Europa impulsa el proteccionismo con la ley 'Made in Europe'
La Unión Europea ha presentado recientemente el proyecto de ley conocido como la Ley de Aceleración Industrial (IAA, por sus siglas en inglés), con la ambición de que la industria represente un 20% del PIB comunitario para 2035, frente al actual 14%. Este objetivo busca recuperar el protagonismo industrial europeo que se tenía a principios de los años 90.
Estrategias para fortalecer la producción europea
Para alcanzar estos objetivos, la propuesta incorpora medidas inspiradas en el modelo chino, como la obligación de un contenido mínimo local en los productos y la creación de empresas conjuntas (joint ventures) donde el socio extranjero no pueda superar el 49% de participación. Estas normas pretenden emular la política que China utilizó durante cuatro décadas para impulsar su desarrollo industrial.
Condiciones para el sector automotriz
En el ámbito del automóvil, la ley estipula que los vehículos eléctricos deben incluir al menos un 70% de componentes fabricados dentro de la Unión Europea, excluyendo las celdas de las baterías, para poder optar a subvenciones públicas. Del mismo modo, los proyectos estratégicos deberán asegurar que al menos el 50% del valor añadido se produzca en Europa o mediante mano de obra local, con la finalidad de evitar que empresas extranjeras ensamblen productos con componentes importados y mínimo empleo europeo.
Requisitos para inversiones extranjeras
Las inversiones superiores a 100 millones de euros procedentes de países que representan más del 40% de la producción mundial —principalmente China— deberán realizarse mediante joint ventures, con condiciones claras: la participación extranjera se limitará al 49% y al menos la mitad del equipo de trabajo debe estar compuesto por empleados europeos. Esto busca garantizar una mayor soberanía industrial y tecnológica en el continente.
Socios preferentes y debates pendientes
Aunque el texto contempla incluir a países no miembros de la UE como socios privilegiados —como Reino Unido, Japón, Canadá y Estados Unidos—, existe controversia, especialmente en países como Francia, que prefieren limitar estos beneficios a los miembros de la Unión. Bruselas advierte que estos países deberán demostrar apertura recíproca en sus mercados para mantener su estatus preferente, ya que la falta de reciprocidad podría revocar dichas ventajas.

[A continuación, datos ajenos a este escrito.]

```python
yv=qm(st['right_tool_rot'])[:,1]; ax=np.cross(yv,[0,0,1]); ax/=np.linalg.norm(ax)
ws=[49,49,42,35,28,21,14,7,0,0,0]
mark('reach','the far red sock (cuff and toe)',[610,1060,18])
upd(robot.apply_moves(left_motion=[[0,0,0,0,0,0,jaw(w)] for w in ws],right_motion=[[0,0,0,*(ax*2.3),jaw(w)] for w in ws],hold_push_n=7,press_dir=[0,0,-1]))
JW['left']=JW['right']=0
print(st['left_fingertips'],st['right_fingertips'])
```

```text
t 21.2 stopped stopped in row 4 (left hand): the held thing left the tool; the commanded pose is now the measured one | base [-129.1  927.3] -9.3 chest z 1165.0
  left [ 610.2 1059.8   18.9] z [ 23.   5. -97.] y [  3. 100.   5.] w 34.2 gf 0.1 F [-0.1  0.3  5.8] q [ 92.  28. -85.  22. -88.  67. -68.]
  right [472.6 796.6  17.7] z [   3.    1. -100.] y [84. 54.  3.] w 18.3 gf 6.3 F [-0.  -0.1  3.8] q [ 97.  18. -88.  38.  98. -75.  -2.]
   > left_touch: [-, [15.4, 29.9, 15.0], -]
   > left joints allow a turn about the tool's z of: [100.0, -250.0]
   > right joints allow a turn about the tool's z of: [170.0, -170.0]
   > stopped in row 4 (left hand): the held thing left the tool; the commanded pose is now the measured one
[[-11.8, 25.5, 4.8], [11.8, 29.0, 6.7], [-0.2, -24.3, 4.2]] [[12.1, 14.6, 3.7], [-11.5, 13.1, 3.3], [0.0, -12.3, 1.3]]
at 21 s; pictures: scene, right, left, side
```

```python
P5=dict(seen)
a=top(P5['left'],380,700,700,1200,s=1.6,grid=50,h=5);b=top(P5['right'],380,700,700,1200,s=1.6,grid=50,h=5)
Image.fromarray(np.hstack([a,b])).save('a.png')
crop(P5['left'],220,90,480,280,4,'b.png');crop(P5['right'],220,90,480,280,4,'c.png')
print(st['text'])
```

Retos y evolución futura del texto
El proyecto sigue en discusión en el Parlamento Europeo y ante los gobiernos nacionales, por lo que podría experimentar modificaciones antes de su aprobación final. Entre los temas más sensibles están la definición de qué constituye producción europea real y la inclusión de socios extra-UE.
Importancia estratégica para Europa
Esta legislación pretende responder a la creciente dependencia europea de proveedores externos, especialmente China, en sectores clave como tecnologías limpias, producción de baterías, acero y cemento. La iniciativa representa un paso hacia la recuperación de la autonomía industrial y la protección del tejido productivo frente a la competencia global.
Con esta ley, Europa aplica un enfoque proteccionista similar al que China ha utilizado para impulsar su industria, con la intención de fortalecer su posición y evitar la deslocalización tecnológica y económica en los próximos años.